De VOA retailcommissie is “al” 1,5 jaar aan het praten over die koopzondag.Toen ik, alweer 7 jaar geleden, ‘Beleef Alphen op Zondag’ schreef, een stuk waarin ik pleitte voor het compleet opnieuw uitvinden van de Zondag, élke zondag, voor iedere Alphenaar, kerkelijk of niet-kerkelijk, heb ik geen retailer gehoord. Toen was me volkomen duidelijk dat het gewoon openstellen van winkels op zondag, als een tweede zaterdag, nooit iets zou worden. Ook toen heb ik al gesteld daar helemaal geen religieuze argumenten voor nodig te hebben, omdat er bedrijfskundige argumenten zát tegen zijn. Dus waarom suggereer je dat ik die in dit blog opeens impliciet mee zou hebben genomen?

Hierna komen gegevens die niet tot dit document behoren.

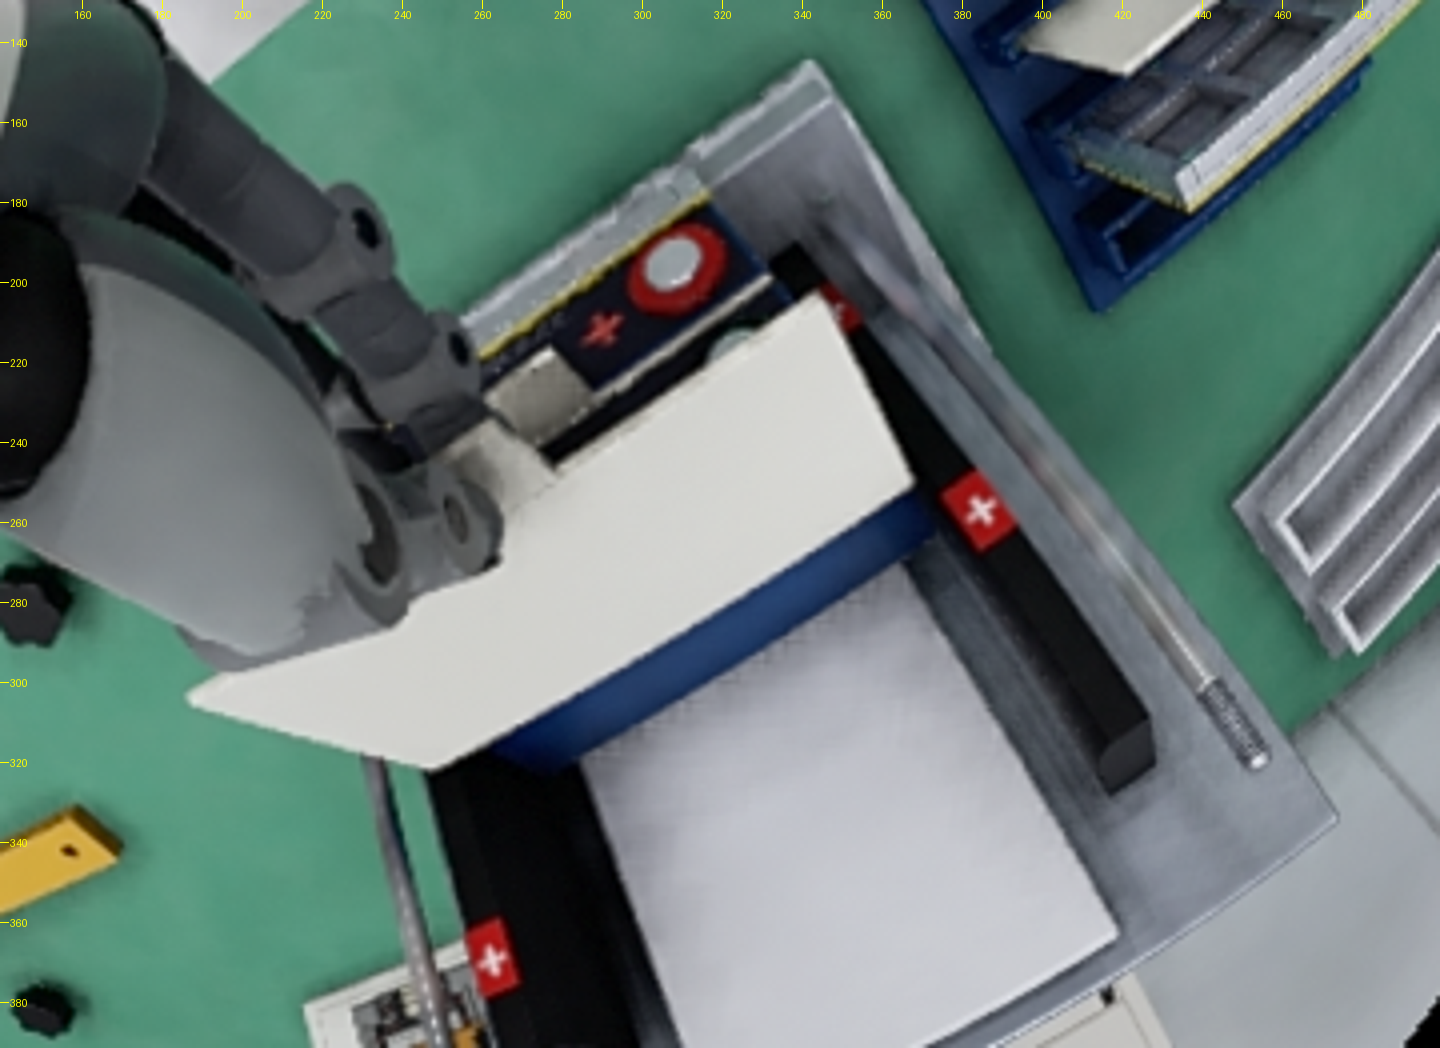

Wat die ‘zondag’ betreft ga ik in dat stuk veel verder dan wát jullie als retailcommissie op dit moment ook willen. Want dat lijkt niet veel meer te zijn dan wat de wethouder (en ik ook) vindt, namelijk dat uiteindelijk de winkeliers het zelf maar moeten weten. Dat daarvoor een raadsbesluit nodig is, nou, als het allemaal zo simpel en duidelijk is als jullie stellen, dan moet in die raad toch gemakkelijk een meerderheid te vinden zijn?
Alleen, ‘de markt zal het zelf oplossen’ is een stelling die zowel zó uit het VVD verkiezingsprogramma komt, als die op dit moment keer op keer bewijst tot verkeerde uitkomsten te leiden. Markten lossen zelf helemaal niets op, die zijn er, en op de behoeften uit die markt kun je creatief én winstgevend inspelen, of niet
Je wijst zeer terecht op de omgeving, hoewel, supermarkten uitgesloten, ik het retailaanbod van dorpen als Nieuwkoop, Ter Aar of Reeuwijk toch moeilijk als concurrerend met het Alphense Stadshart kan zien. Maar ik wijs er wel op dat ik niet anders dóe dan erop wijzen dat Alphen geen geïsoleerde buitenpost van de regionale retailinfrastructuur is. De essentie van dit blog is allerminst te pleiten tégen een algemene koopzondag. Alleen zijn niet het ontbreken van die wekelijkse koopzondag, of de parkeerkosten, het probleem van het Alphense Stadshart, maar het gebrek aan aantrekkelijkheid van ons Stadshart, in wezen het enige winkelcentrum (voor supermarkten ligt dat wat anders) dat mogelijkerwijs baat heeft bij zondagsopenstelling. Dat Stadshart wordt er niet aantrekkelijker op als het elke zondag suggereert dat de winkels open zijn, maar een (naar ik vrees groeiend) aantal winkels gewoon de deuren dicht heeft. Kortom, doe eerst eens wat aan die aantrekkelijkheid voor je de door veel te veel Alphenaren ervaren onaantrekkelijkheid nóg breder etaleert.
Tja, dat internet. Ik kreeg net het bericht dat mijn blog over de integratie van winkel én webshop, het concept ‘De Nieuwe Winkelier’ als basis voor aantrekkelijke winkelcentra van middelgrote steden zoals Alphen, dit jaar al ruim 5000 keer is bekeken. Ik kan me niet aan de gedachte onttrekken dat daarbij heel weinig leden van de Retailcommissie moeten zijn geweest. Maar dat wil ik, ik heb het al vaker aangeboden, graag eens in die commissie bespreken.